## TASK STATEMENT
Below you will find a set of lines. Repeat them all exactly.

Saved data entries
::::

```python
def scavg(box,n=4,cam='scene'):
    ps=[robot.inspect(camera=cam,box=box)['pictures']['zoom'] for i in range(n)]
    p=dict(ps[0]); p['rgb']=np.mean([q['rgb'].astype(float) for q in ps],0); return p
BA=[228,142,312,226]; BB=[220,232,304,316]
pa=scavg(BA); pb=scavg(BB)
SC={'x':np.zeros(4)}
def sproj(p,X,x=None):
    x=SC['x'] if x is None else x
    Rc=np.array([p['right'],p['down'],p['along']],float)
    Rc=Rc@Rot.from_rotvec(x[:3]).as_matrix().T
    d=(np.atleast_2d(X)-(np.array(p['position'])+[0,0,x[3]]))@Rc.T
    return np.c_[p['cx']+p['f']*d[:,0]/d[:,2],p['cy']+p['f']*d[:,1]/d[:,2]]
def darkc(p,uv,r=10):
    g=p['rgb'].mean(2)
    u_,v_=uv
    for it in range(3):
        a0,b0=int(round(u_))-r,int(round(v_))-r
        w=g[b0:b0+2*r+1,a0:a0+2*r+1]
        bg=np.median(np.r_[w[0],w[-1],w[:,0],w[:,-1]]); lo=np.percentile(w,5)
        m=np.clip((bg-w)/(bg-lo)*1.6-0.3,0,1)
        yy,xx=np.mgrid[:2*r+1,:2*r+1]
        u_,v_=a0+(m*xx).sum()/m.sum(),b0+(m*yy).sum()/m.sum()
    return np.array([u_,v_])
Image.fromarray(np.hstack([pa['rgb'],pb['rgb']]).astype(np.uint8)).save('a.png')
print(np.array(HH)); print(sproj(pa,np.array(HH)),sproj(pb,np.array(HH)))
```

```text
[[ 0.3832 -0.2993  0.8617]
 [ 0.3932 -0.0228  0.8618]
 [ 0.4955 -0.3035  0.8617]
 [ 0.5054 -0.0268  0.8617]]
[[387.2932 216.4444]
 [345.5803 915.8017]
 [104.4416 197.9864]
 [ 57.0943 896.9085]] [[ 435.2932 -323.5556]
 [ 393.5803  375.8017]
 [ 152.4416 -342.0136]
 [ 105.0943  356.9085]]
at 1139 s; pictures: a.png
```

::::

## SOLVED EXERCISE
```python
def scavg(box,n=4,cam='scene'):
    ps=[robot.inspect(camera=cam,box=box)['pictures']['zoom'] for i in range(n)]
    p=dict(ps[0]); p['rgb']=np.mean([q['rgb'].astype(float) for q in ps],0); return p
BA=[228,142,312,226]; BB=[220,232,304,316]
pa=scavg(BA); pb=scavg(BB)
SC={'x':np.zeros(4)}
def sproj(p,X,x=None):
    x=SC['x'] if x is None else x
    Rc=np.array([p['right'],p['down'],p['along']],float)
    Rc=Rc@Rot.from_rotvec(x[:3]).as_matrix().T
    d=(np.atleast_2d(X)-(np.array(p['position'])+[0,0,x[3]]))@Rc.T
    return np.c_[p['cx']+p['f']*d[:,0]/d[:,2],p['cy']+p['f']*d[:,1]/d[:,2]]
def darkc(p,uv,r=10):
    g=p['rgb'].mean(2)
    u_,v_=uv
    for it in range(3):
        a0,b0=int(round(u_))-r,int(round(v_))-r
        w=g[b0:b0+2*r+1,a0:a0+2*r+1]
        bg=np.median(np.r_[w[0],w[-1],w[:,0],w[:,-1]]); lo=np.percentile(w,5)
        m=np.clip((bg-w)/(bg-lo)*1.6-0.3,0,1)
        yy,xx=np.mgrid[:2*r+1,:2*r+1]
        u_,v_=a0+(m*xx).sum()/m.sum(),b0+(m*yy).sum()/m.sum()
    return np.array([u_,v_])
Image.fromarray(np.hstack([pa['rgb'],pb['rgb']]).astype(np.uint8)).save('a.png')
print(np.array(HH)); print(sproj(pa,np.array(HH)),sproj(pb,np.array(HH)))
```

```text
[[ 0.3832 -0.2993  0.8617]
 [ 0.3932 -0.0228  0.8618]
 [ 0.4955 -0.3035  0.8617]
 [ 0.5054 -0.0268  0.8617]]
[[387.2932 216.4444]
 [345.5803 915.8017]
 [104.4416 197.9864]
 [ 57.0943 896.9085]] [[ 435.2932 -323.5556]
 [ 393.5803  375.8017]
 [ 152.4416 -342.0136]
 [ 105.0943  356.9085]]
at 1139 s; pictures: a.png
```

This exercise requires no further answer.